There are too many people and businesses who just cave in to them and pay up just to stay out of "Judge Judy Land". (Named after the TV judge that decides the case based on her opinion of the loser-to-be's attitude. Once that happens, facts are never allowed to get in her way)
We all know the old saying, "When stupidity is outlawed, only outlaws will be stupid".
Wait a minute. That didn't sound right. I'd better go look that up.
Eliminate contingency fees and permit them to charge their hourly fees only.
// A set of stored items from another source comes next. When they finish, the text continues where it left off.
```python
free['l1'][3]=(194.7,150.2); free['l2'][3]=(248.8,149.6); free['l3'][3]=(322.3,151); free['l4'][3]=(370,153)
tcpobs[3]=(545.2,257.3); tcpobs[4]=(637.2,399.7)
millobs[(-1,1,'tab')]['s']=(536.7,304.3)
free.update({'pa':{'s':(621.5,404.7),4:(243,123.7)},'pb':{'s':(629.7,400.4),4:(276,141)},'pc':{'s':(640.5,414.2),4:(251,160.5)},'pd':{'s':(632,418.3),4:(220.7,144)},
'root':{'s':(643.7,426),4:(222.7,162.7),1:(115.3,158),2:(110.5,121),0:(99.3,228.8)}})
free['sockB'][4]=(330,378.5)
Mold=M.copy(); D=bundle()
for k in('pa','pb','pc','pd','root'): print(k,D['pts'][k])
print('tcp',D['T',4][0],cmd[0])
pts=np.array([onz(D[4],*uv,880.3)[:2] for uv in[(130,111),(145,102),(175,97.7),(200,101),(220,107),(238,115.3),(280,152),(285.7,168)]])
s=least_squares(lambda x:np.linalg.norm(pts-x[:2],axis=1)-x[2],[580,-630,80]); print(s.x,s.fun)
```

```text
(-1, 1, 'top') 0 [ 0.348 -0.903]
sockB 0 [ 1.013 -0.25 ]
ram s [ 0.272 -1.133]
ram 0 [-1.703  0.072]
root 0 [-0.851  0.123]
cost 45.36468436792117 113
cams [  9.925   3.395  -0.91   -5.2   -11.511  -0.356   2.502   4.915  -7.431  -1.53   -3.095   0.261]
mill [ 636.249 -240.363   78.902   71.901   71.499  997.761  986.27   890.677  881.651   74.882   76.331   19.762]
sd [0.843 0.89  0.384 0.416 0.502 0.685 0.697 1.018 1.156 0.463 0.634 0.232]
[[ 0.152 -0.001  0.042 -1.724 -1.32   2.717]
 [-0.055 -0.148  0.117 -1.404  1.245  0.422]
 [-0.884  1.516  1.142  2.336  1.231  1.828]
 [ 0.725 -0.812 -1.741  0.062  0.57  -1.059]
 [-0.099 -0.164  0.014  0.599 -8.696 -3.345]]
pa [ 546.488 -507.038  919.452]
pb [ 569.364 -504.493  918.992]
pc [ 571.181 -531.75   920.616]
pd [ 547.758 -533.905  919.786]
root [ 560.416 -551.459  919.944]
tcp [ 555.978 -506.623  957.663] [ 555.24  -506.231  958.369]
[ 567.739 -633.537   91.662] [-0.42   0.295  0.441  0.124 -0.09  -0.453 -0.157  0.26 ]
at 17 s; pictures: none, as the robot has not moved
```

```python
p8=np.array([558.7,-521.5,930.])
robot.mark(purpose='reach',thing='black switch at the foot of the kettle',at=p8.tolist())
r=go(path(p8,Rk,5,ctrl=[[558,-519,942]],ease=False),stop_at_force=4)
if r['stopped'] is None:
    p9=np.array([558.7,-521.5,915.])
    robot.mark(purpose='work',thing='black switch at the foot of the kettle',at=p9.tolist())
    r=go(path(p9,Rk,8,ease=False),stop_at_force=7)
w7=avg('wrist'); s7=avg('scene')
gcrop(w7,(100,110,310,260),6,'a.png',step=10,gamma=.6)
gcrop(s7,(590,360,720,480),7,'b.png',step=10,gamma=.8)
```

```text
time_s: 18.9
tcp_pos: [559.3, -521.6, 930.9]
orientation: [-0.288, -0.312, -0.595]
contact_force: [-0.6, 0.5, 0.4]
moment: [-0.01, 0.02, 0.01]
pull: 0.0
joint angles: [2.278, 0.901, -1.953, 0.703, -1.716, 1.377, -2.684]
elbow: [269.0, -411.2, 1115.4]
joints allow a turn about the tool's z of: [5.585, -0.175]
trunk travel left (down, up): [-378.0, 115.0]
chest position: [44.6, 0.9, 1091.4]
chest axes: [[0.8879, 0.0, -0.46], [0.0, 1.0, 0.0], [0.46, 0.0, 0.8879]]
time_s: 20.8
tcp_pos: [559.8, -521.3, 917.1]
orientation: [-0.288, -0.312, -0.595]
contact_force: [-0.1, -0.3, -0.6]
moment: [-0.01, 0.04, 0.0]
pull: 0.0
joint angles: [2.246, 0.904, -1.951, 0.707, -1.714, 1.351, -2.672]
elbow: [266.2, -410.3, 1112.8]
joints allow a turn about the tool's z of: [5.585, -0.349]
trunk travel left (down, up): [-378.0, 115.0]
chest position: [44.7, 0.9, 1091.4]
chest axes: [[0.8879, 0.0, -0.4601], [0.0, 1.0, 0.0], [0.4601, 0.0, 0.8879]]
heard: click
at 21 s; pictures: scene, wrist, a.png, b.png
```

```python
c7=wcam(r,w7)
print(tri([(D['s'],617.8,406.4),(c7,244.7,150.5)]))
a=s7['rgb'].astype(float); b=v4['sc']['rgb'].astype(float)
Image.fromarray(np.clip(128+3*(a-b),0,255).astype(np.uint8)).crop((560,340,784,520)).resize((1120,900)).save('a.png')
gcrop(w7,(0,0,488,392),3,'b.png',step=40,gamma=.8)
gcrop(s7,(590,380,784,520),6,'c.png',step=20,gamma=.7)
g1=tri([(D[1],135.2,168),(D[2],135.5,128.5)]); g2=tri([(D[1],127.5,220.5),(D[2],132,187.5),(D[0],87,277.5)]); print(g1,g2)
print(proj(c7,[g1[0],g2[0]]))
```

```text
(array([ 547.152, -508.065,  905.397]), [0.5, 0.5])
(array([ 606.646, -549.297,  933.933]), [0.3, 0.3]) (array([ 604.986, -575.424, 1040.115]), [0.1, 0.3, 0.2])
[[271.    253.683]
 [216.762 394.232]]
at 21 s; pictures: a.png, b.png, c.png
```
Allow judges who throw their cases out as "frivolous" to slap them with a monetary penalty.
And if they lose case a trial, then charge the lawyer's firm with the legal costs of opposing counsel.
I think with these steps in place, it will force these ambulance chasers to make at least some effort to police themselves, since it could hurt them!
Reminds me when Mr Z took our first born out for a walk and didn't 'click' the stroller into place.....well needless to say the stroller folded up with our daughter in it. She was fine....he almost had a heart attack....and we laugh when we think about it. The look on his face was priceless!
I think this is a good idea. Especially when it is the state sueing, like with gun companies. It is a hollow victory to win and be ruined.
State lawyers never run out of money.